The best time to evoke the release of these chemicals (if the goal is to enhance learning), is immediately after the learning.

So, drink your coffee after learning or very late on the learning bout.

5. Sleep and Naps

The neuroplasticity occurs during sleep

Brief naps and NSDR protocols after learning enhance the rate of learning and memory. They don’t need to happen immediately after learning. They can be even hours away.

It is here that the strengthening of the neural circuits occurs.

6. Exercise

Cardiovascular exercise increases dentate gyrus neurogenesis (creation of new neurons).

The dentate gyrus is important for memory formation and consolidation.

General recommendation: 180–200 minutes of zone 2 cardio a week.

Cardio indirectly improves the ability of the dentate gyrus to create new neurons, by improving blood flow.

Exercise effects

Hormones from bone: the bones make chemicals that travel in the bloodstream.

Cardio exercise releases osteocalcin and encourages the formation and maintenance of connections within the hippocampus.

Load-bearing exercise is important to induce the release of osteocalcin.

When is the best time to exercise for learning?

If it’s going to cause a big spike in adrenaline (serious effort), do it after learning.

If you are doing exercise to enhance blood flow and release of osteocalcin, do it 1–3hours prior to the attempt to learn.

7. Mental Snapshots and Photographs

Photographic memory: people with this skill are not so good at learning from other types of sensory stimuli, like listening. And also are not good at learning physical movements.

“Super recognizers”: great ability to recognize faces. Facial recognition happens in the fusiform gyrus.

When you take photos willingly, there’s enhanced memory for those objects later on. However, it degrades auditory memory. It doesn’t matter whether you keep or delete the photos.

8. Meditation

Study: 1 group did a 13-minute long meditation, and 1 group listened to a podcast.
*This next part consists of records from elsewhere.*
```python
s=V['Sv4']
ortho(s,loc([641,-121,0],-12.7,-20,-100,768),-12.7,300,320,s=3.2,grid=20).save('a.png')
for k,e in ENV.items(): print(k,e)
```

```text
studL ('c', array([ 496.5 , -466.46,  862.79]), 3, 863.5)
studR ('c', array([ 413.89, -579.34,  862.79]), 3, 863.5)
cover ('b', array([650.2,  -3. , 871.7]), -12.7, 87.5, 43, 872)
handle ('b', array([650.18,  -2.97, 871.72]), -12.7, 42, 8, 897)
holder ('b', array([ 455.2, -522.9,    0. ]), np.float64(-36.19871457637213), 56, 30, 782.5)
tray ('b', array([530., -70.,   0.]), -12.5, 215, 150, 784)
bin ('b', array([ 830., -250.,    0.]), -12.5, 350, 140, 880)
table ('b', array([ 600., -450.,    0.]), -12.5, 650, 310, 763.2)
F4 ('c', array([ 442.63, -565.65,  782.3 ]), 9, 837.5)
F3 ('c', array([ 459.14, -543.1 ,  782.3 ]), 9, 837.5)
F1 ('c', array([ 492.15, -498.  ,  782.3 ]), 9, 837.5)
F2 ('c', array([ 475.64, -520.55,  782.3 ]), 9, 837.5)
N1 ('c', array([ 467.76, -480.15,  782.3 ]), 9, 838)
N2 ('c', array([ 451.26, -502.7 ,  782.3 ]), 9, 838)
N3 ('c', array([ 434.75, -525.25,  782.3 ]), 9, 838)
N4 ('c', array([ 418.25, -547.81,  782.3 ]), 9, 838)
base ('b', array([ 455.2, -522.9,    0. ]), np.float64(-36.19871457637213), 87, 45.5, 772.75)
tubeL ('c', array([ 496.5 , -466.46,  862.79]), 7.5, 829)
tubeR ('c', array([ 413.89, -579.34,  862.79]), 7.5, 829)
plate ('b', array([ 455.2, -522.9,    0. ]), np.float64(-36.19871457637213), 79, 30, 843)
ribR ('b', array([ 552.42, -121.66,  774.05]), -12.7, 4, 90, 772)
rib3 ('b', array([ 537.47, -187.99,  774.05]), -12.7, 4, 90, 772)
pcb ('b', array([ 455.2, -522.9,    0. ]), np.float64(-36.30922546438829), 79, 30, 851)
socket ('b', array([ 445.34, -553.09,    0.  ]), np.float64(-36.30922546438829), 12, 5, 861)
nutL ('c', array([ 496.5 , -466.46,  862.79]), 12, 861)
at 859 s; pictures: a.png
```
Takeaway: 8 weeks of 13-minute meditations had a significant effect on learning, attention, memory, mood, and emotion regulation. You need to do it for at least 8 weeks.

Caveat: Meditation has a high attentional load… it requires a lot of pre-frontal activity. Increasing the levels of attention may inhibit your ability to fall asleep and have good quality sleep.

The timing of meditation is critical: Do it early in the day so you don’t worsen your sleep.